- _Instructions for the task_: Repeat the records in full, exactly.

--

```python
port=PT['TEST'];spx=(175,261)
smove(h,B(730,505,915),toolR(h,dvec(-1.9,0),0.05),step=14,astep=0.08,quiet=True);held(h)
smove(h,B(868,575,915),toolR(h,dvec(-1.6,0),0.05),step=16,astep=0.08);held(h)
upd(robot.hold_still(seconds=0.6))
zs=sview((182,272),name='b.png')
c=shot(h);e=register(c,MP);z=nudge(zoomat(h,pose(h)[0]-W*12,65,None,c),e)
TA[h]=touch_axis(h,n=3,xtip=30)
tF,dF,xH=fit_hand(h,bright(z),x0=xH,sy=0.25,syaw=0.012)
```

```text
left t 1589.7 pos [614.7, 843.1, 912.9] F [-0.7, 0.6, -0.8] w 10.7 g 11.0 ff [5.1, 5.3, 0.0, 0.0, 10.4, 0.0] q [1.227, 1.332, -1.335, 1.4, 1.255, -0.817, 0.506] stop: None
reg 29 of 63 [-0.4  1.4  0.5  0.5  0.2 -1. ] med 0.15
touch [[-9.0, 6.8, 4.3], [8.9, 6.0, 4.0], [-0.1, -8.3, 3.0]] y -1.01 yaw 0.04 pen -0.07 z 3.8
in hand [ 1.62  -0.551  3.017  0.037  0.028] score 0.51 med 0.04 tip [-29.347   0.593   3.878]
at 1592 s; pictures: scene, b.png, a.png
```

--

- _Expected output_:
```python
port=PT['TEST'];spx=(175,261)
smove(h,B(730,505,915),toolR(h,dvec(-1.9,0),0.05),step=14,astep=0.08,quiet=True);held(h)
smove(h,B(868,575,915),toolR(h,dvec(-1.6,0),0.05),step=16,astep=0.08);held(h)
upd(robot.hold_still(seconds=0.6))
zs=sview((182,272),name='b.png')
c=shot(h);e=register(c,MP);z=nudge(zoomat(h,pose(h)[0]-W*12,65,None,c),e)
TA[h]=touch_axis(h,n=3,xtip=30)
tF,dF,xH=fit_hand(h,bright(z),x0=xH,sy=0.25,syaw=0.012)
```

```text
left t 1589.7 pos [614.7, 843.1, 912.9] F [-0.7, 0.6, -0.8] w 10.7 g 11.0 ff [5.1, 5.3, 0.0, 0.0, 10.4, 0.0] q [1.227, 1.332, -1.335, 1.4, 1.255, -0.817, 0.506] stop: None
reg 29 of 63 [-0.4  1.4  0.5  0.5  0.2 -1. ] med 0.15
touch [[-9.0, 6.8, 4.3], [8.9, 6.0, 4.0], [-0.1, -8.3, 3.0]] y -1.01 yaw 0.04 pen -0.07 z 3.8
in hand [ 1.62  -0.551  3.017  0.037  0.028] score 0.51 med 0.04 tip [-29.347   0.593   3.878]
at 1592 s; pictures: scene, b.png, a.png
```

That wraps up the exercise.